Each individual elicits a diverse and complex mixture of different B cell clonal lineages after vaccination or infection, some of which are retained as memory B cells or plasma cells. However, the relationships between antibody specificity and affinity in determining which B cell lineages persist, which cellular compartments they occupy, and what future antigens they are able to recognize are not well understood. Detailed molecular understanding of the changes that decrease vaccine responses in old age has also been an elusive goal.
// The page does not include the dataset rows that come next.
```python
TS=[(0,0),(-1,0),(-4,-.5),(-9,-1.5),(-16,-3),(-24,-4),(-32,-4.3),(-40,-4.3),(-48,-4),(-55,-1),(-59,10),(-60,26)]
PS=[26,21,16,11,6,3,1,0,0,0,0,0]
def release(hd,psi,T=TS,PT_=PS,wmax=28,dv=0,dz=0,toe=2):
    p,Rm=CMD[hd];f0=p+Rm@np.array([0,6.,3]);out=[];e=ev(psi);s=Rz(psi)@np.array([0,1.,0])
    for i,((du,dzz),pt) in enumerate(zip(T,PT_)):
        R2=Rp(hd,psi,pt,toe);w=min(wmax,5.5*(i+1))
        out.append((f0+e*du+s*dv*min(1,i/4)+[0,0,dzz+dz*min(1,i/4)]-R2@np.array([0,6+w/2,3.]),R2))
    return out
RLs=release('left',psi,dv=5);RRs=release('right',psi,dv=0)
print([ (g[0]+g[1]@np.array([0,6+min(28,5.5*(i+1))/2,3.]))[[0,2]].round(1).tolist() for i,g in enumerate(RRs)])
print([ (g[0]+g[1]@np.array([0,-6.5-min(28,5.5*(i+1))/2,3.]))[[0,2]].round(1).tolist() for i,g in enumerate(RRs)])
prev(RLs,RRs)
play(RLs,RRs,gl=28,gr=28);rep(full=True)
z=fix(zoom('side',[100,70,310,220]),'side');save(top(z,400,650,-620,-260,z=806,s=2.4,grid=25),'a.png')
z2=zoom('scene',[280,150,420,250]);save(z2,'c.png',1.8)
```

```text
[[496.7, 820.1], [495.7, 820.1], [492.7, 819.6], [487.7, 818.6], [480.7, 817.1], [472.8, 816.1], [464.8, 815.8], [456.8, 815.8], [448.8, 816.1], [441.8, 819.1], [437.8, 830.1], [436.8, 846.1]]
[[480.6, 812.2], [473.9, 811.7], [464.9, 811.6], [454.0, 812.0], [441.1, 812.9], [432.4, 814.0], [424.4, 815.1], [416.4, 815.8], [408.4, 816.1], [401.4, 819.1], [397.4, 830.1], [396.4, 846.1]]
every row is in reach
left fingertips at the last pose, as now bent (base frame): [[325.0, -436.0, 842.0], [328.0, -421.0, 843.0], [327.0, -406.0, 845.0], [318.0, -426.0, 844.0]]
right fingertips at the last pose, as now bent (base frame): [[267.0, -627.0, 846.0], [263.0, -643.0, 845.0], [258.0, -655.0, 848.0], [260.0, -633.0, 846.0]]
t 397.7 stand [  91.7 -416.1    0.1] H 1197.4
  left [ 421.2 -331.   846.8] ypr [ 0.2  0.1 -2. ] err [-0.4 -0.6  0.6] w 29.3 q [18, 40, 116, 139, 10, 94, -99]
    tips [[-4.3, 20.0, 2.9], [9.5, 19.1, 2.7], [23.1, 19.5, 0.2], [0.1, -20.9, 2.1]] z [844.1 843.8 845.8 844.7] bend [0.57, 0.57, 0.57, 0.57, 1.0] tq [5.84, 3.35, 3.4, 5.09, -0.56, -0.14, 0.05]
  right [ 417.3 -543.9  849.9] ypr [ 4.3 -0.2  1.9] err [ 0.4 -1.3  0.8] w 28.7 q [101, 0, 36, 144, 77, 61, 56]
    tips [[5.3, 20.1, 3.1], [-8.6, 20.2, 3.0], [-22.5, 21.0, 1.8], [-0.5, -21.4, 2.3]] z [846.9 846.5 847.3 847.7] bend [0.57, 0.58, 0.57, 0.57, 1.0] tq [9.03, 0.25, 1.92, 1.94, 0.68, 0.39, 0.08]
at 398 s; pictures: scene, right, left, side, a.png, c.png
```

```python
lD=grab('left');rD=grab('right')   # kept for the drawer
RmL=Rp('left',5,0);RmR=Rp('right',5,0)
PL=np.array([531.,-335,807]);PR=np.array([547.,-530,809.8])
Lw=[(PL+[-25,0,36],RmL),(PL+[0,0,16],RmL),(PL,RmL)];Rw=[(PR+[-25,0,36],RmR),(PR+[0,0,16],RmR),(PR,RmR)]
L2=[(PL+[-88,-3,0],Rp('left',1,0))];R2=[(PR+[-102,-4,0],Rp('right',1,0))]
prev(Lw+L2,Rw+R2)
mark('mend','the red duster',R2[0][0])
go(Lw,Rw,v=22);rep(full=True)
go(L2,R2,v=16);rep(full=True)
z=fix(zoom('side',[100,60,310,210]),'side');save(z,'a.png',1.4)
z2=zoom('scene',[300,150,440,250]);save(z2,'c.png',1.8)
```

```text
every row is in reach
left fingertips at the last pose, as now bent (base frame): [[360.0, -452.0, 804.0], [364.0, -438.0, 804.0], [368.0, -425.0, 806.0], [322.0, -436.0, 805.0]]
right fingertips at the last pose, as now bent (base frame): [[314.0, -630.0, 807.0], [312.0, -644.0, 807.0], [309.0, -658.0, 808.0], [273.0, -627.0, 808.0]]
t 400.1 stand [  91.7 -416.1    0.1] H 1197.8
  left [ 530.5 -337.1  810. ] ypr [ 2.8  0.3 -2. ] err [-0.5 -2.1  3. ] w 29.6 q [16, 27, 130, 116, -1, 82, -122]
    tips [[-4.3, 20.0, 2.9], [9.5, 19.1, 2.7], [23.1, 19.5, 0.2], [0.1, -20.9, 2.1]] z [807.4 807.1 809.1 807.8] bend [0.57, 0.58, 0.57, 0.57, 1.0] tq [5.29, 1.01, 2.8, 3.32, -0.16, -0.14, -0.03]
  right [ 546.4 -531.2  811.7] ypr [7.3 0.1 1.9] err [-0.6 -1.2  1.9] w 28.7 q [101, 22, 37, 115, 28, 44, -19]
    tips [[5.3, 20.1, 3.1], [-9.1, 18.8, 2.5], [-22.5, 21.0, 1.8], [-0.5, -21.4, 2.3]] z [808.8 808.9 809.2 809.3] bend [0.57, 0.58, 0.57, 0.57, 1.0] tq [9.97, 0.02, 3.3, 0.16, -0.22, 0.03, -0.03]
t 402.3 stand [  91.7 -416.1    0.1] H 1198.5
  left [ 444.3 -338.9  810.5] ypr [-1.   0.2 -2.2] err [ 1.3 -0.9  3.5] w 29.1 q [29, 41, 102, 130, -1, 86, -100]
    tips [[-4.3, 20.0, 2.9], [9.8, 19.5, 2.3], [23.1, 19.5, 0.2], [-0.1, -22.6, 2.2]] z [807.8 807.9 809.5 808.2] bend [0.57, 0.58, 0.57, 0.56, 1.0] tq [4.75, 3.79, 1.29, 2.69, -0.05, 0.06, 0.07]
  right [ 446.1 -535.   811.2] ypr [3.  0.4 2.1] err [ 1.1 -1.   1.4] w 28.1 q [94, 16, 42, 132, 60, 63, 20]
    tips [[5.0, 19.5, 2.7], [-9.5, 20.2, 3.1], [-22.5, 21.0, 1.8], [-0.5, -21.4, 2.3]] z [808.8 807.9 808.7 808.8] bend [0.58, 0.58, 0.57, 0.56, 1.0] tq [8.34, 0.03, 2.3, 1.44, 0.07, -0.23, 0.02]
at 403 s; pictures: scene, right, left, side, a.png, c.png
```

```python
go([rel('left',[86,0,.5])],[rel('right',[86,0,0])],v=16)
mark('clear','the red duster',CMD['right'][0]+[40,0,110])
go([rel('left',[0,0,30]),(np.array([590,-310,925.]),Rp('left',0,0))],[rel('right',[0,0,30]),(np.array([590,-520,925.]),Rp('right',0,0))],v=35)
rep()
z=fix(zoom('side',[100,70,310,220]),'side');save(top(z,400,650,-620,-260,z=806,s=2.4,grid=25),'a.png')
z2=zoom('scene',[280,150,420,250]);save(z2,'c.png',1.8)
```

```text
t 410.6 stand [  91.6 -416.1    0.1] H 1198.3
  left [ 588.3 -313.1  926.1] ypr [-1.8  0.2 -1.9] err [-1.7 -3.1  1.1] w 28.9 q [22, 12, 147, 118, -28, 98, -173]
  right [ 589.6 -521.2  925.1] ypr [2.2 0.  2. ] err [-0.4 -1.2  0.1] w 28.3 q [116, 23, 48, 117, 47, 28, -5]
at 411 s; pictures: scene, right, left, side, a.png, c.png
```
We aim to overcome these barriers by studying a 5-year longitudinal cohort of healthy young adult and elderly human subjects vaccinated with seasonal influenza vaccine, as well as a cohort of deceased organ donors whose spleen, lymph nodes, bone marrow, and blood are sampled. We will compare the antibody repertoires and binding specificities of influenza-specific cells found in memory B cell pools compared to blood plasmablasts and a distinct CD71+ subset of ?activated B cells? in the longitudinal cohort, and memory B cells in lymph nodes and spleen compared to bone marrow plasma cell (BMPC) pools in the organ donors. By studying the influenza hemagglutinin (HA) specificity of unmutated ancestors of antibody lineages, and the mutated memory B cell, plasmablast, activated B cell and BMPC progeny, we will determine: the extent to which somatic mutation alters the HA specificity of later members of the clonal lineage; whether future vaccine responses can be predicted from an individual's memory B cell pool; whether BMPCs are subject to different selection criteria than the memory B cells in the lymph nodes, spleen and blood; and the impact of human aging on each of these critical components of humoral immunity. This knowledge will help to shape strategies for improved vaccines for influenza, as well as the whole range of emerging pathogens for which new vaccines need to be developed.
This project will track the B cells making influenza-specific antibodies in the blood of elderly and younger people during five years of seasonal vaccination, to identify key age-related impairments in responses to new influenza variants. We will also analyze influenza-specific B cells in important but rarely studied human immune tissues such as the lymph nodes, spleen and bone marrow from deceased organ donors, to determine the antibody features that lead to memory B cell formation compared to antibody-secreting bone marrow plasma cell formation. This project will aim to provide better prediction of human vaccine responses, and increased understanding of impaired immunity in the elderly, to guide the development of improved vaccination strategies.